New Jersey ended much like every other outing Gram and Ba shared: Gram threatened to leave and go home and Ba capitulated and followed reluctantly behind.
Gram dated George Burns. Not that George Burns, but you could imagine the fun my sister and I had with this one when we were little. The story of her love affair with George Burns changed every single time she told it, with more salacious details emerging each time.
The official story of Ba and Gram’s love story was this: Gram was dating George Burns when he went to war. While he was gone, Gram met Ba, they fell in love, and they got married. George Burns returned to discover he had lost Gram and was heartbroken. But the story gets fuzzy when you consider some of the timelines.
According to the official marriage license, Gram and Ba were married in March of 1954, exactly 6 months before my uncle was born. Okay, that explains the marriage. No shade, as almost every women in my family-myself included-was married under the same, um, circumstances.
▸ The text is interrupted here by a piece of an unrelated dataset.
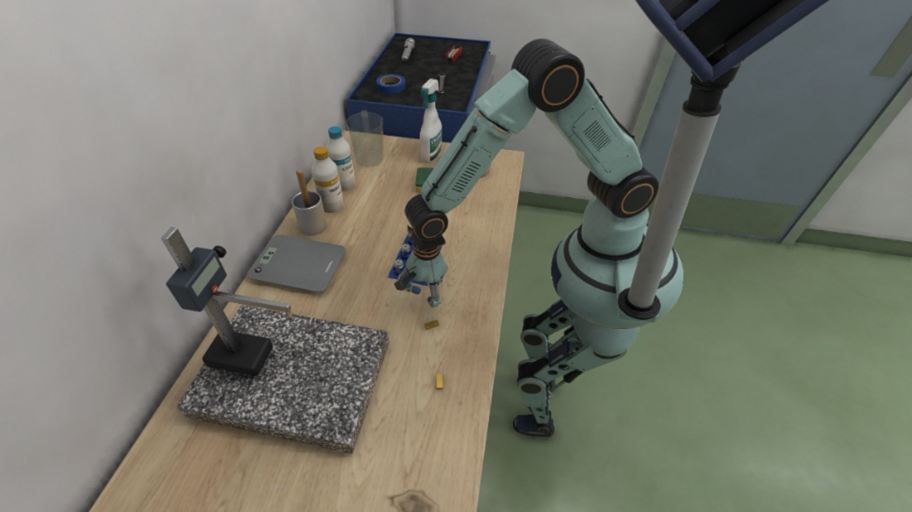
But, Gram’s date of birth listed on the marriage license is 1931. She was born in June, 1934, which made her 19 the day she got married, but she wrote down 22. We never understood why. To this day I have her birth certificate with the clearly altered year-which she must have used for this application. There’s a reason they fudged this, I still don’t know what it is. Gram was definitely born in 1934, as she spoke often about her 10th birthday falling on D-Day.
Then there’s George Burns. So the original story left out an important detail. My grandfather, Ba, was good friends with George Burns. As she told the story and as more and more detail came to light, it seemed Gram and Ba were involved in some shadiness while good ol’ George was off fighting the Nazi’s. Of course as a teenager, I romanticized the hell out of this. In my version there was even a fist fight. George and Ba had it out over Gram, which may be true, but I can’t remember if I invented that detail.
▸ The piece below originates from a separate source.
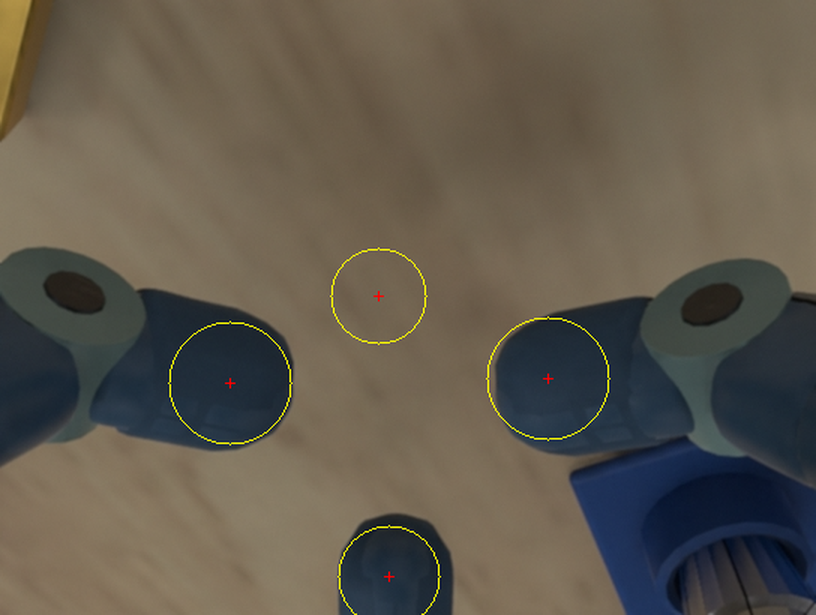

Here’s some other details floating around: there was a ring from George Burns. They were engaged. There was an ultimatum floated to George Burns. George Burns was “a womanizer.” Ba was conspicuously innocent in all of this. Whatever the story was, my teenage self was happy to have it. It made this woman who never left North Scranton seem fascinating, and it helped me to know Ba, who died when I was only a year old.
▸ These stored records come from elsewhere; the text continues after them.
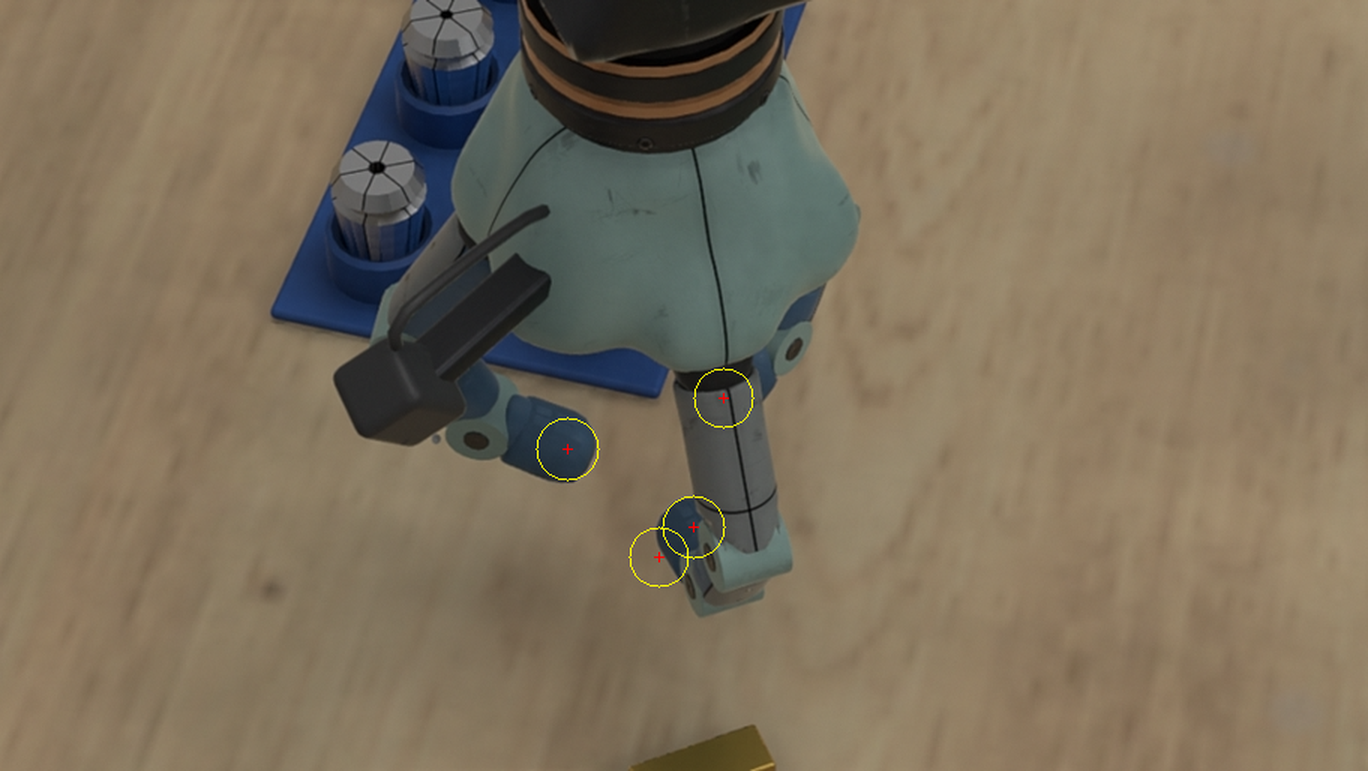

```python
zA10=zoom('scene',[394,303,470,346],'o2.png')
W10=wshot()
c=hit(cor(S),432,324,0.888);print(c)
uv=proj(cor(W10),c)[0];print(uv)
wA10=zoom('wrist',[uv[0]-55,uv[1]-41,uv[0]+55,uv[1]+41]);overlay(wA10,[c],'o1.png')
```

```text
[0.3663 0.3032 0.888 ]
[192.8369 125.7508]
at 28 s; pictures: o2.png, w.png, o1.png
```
Gram was swapped out with a “gypsy” as a young child. (I will be using the term nomads here in place of “gypsy,” since the term is offensive and it’s doubtful these people were actually Romani. They were probably just wanderers, but Gram always referred to them as gypsy.)
This is perhaps the biggest piece of lore surrounding Gram’s youth. When she was young, probably five or six, her family moved slightly north of Scranton to a small, rural area called Milwaukee, PA. Here they seemed to be off the grid a bit, which is another story for another time. Gram had no birth certificate at this time, no record of her existence.
As she told it, a band of nomads wandering through the area stopped at her house. Now, Gram claims she was actually the little girl with the nomads and that she was then swapped out in some sort of bargain. And it was from then on that she lived with the family that would raise her and eventually become my grandmother. Well, as you can imagine, my sister and I were fascinated with this. We poked and prodded for any detail beyond the swap, but were never given any.
Then, one day as an adult, during one of our many hours-long phone calls, Gram revealed the source of the swap story was never her. This was a story she was told by her mother. A mother who, by all accounts, Gram never felt she belonged to and never felt loved by. This put a ridiculously sad spin on the story and I never pressed her again. If she was a nomad swapped out with another, she was our nomad and we loved her dearly.
I hope you enjoyed hearing her stories today.